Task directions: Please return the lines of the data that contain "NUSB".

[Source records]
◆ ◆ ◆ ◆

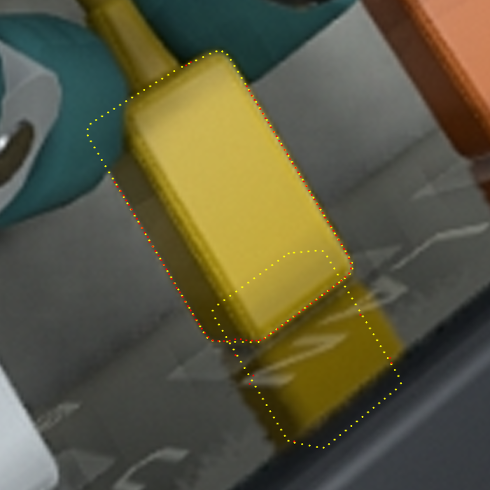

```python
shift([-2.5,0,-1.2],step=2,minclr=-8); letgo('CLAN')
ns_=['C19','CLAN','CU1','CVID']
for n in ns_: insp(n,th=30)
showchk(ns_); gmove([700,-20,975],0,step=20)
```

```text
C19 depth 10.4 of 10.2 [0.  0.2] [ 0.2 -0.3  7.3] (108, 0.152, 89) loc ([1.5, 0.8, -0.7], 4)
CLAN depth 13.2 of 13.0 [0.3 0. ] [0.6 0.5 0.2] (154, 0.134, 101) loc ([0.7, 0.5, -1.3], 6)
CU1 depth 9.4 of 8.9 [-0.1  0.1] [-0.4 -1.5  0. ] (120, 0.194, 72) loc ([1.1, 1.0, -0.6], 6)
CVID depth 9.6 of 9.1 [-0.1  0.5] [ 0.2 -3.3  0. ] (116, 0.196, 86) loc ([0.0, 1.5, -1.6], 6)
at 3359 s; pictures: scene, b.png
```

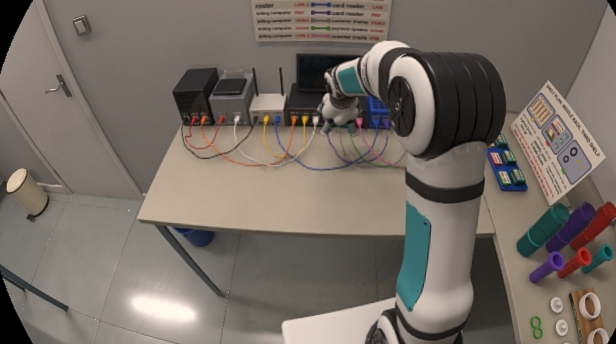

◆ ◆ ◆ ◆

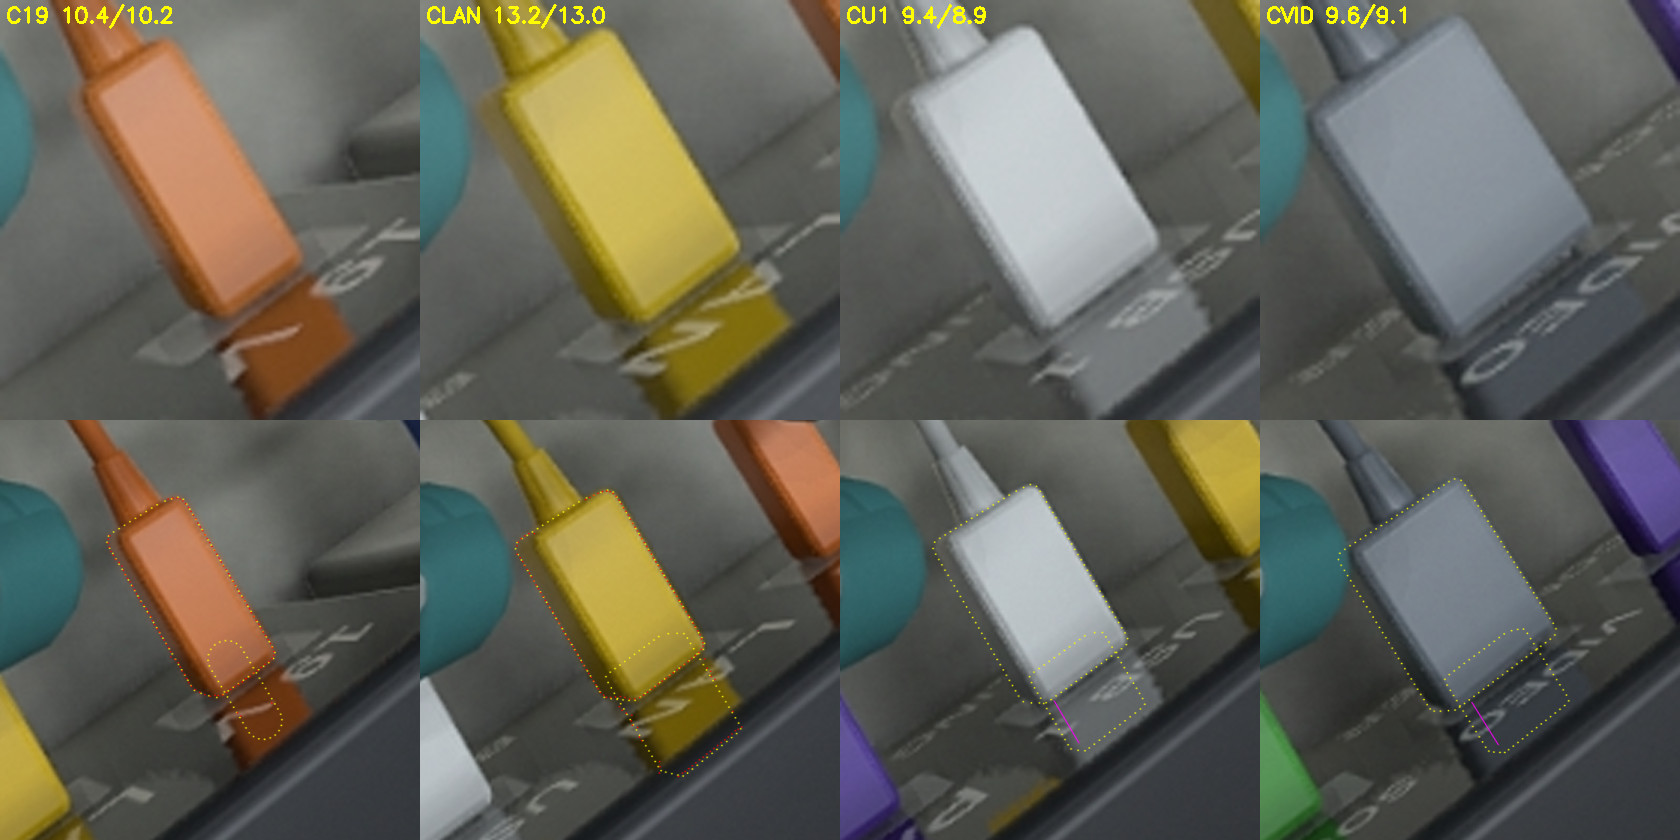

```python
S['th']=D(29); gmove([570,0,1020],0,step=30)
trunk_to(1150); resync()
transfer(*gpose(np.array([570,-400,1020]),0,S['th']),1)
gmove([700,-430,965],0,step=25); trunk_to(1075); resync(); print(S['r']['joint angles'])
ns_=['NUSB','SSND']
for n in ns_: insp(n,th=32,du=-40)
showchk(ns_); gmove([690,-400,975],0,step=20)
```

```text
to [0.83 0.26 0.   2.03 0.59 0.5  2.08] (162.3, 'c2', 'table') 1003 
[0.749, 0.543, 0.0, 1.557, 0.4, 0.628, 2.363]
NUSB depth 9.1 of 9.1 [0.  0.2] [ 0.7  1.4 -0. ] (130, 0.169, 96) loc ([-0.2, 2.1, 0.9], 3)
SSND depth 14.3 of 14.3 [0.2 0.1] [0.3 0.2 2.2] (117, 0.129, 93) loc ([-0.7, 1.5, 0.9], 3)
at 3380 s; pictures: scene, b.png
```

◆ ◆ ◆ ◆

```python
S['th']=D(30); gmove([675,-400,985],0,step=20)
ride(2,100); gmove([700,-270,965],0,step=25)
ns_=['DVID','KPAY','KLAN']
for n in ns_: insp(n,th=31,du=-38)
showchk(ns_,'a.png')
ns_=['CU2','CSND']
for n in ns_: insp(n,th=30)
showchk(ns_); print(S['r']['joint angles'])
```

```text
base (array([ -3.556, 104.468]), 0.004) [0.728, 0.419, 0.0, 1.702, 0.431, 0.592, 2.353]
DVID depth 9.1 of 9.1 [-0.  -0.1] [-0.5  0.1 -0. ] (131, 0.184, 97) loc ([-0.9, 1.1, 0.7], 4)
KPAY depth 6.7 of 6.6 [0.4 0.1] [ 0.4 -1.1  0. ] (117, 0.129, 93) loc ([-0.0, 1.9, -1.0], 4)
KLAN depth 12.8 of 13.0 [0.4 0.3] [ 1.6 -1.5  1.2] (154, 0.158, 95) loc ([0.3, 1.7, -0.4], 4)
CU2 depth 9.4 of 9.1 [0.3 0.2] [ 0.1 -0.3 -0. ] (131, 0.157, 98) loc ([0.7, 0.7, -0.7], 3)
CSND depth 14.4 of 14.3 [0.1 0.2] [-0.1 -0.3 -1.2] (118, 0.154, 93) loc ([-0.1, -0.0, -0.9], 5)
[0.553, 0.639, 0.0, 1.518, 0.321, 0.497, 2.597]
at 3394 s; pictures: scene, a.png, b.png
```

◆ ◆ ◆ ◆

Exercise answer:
ns_=['NUSB','SSND']
NUSB depth 9.1 of 9.1 [0.  0.2] [ 0.7  1.4 -0. ] (130, 0.169, 96) loc ([-0.2, 2.1, 0.9], 3)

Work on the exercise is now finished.